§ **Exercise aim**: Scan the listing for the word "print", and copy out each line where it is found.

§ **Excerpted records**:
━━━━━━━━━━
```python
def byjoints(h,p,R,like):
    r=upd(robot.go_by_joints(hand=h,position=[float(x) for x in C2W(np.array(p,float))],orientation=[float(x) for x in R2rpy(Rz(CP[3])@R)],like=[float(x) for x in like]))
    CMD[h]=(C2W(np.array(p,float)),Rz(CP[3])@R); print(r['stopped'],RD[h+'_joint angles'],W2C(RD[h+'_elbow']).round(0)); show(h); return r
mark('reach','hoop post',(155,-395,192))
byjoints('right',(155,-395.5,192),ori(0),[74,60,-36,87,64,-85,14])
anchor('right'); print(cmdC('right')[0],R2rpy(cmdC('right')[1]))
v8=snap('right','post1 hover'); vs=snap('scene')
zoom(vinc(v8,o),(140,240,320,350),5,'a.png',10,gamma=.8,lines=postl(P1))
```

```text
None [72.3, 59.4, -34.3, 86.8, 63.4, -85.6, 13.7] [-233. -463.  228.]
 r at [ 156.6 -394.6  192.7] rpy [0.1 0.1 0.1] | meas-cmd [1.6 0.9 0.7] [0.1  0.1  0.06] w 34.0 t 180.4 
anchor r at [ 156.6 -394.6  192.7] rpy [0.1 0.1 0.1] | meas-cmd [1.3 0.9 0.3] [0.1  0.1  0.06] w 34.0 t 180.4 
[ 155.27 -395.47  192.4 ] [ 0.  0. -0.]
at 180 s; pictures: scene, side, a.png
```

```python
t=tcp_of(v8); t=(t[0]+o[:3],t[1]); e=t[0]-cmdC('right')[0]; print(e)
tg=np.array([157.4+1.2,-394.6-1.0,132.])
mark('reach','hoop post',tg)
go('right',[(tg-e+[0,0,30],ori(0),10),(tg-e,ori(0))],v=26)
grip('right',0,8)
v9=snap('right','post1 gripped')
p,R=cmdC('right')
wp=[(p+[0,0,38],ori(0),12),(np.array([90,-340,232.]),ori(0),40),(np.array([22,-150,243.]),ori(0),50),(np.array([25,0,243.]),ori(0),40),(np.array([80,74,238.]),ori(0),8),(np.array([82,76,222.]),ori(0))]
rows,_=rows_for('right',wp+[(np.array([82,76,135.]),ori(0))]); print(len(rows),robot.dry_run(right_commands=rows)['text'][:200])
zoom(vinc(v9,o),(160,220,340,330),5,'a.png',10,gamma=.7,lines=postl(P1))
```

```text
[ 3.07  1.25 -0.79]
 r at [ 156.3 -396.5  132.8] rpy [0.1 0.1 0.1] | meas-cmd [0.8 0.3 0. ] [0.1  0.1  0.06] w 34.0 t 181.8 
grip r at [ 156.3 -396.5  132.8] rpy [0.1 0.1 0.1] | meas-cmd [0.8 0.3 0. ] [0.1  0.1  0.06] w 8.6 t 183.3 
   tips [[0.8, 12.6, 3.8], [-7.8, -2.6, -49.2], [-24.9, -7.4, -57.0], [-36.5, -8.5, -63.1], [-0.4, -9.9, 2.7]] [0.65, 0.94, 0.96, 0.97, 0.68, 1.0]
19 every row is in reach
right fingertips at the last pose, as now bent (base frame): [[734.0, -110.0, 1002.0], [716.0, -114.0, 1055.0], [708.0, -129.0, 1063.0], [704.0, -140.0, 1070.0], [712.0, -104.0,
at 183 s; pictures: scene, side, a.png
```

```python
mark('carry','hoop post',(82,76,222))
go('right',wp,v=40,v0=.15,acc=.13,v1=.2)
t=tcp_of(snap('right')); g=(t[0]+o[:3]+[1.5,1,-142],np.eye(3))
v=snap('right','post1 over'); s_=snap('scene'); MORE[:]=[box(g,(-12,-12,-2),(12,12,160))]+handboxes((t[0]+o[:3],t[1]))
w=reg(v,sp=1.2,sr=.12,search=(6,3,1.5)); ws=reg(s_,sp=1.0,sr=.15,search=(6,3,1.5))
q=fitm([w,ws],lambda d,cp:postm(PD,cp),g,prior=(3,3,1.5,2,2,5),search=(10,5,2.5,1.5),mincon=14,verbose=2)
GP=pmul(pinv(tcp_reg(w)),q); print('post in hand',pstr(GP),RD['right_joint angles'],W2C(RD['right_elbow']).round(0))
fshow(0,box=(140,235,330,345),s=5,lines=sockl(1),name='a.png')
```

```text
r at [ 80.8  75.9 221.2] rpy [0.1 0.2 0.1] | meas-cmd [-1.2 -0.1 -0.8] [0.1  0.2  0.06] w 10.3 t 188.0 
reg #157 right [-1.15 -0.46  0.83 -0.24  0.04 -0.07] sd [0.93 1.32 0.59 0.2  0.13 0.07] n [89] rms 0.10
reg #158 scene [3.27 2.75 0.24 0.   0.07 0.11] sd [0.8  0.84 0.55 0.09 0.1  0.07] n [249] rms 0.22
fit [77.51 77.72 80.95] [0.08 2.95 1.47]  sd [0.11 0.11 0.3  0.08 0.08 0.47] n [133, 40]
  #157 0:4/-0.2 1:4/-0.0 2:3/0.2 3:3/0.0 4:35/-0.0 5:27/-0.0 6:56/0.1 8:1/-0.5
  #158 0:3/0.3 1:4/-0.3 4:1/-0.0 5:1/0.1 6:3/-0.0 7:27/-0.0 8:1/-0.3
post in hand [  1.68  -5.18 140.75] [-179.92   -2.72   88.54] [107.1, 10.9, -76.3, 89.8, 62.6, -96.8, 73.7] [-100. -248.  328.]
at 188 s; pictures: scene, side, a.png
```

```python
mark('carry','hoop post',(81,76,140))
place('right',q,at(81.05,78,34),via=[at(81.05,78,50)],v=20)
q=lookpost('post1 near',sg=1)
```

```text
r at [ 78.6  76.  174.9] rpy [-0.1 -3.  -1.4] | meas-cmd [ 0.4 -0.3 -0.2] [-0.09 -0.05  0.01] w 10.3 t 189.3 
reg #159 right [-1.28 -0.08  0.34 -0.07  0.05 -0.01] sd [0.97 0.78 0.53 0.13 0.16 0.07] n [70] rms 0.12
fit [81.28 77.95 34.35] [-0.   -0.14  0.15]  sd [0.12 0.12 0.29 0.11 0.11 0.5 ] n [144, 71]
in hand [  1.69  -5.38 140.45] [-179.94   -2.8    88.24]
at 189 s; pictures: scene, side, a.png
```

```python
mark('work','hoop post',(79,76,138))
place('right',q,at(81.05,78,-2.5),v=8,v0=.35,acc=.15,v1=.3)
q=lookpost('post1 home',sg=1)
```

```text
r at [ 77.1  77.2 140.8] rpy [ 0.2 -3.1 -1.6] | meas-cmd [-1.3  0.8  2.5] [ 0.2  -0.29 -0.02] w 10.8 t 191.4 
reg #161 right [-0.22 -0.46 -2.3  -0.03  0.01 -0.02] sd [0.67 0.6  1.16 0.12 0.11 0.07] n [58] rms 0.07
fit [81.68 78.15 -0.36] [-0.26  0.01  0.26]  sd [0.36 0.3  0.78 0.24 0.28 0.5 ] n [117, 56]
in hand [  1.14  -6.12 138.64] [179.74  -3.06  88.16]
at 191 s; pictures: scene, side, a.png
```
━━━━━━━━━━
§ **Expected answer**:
    CMD[h]=(C2W(np.array(p,float)),Rz(CP[3])@R); print(r['stopped'],RD[h+'_joint angles'],W2C(RD[h+'_elbow']).round(0)); show(h); return r
anchor('right'); print(cmdC('right')[0],R2rpy(cmdC('right')[1]))
t=tcp_of(v8); t=(t[0]+o[:3],t[1]); e=t[0]-cmdC('right')[0]; print(e)
rows,_=rows_for('right',wp+[(np.array([82,76,135.]),ori(0))]); print(len(rows),robot.dry_run(right_commands=rows)['text'][:200])
GP=pmul(pinv(tcp_reg(w)),q); print('post in hand',pstr(GP),RD['right_joint angles'],W2C(RD['right_elbow']).round(0))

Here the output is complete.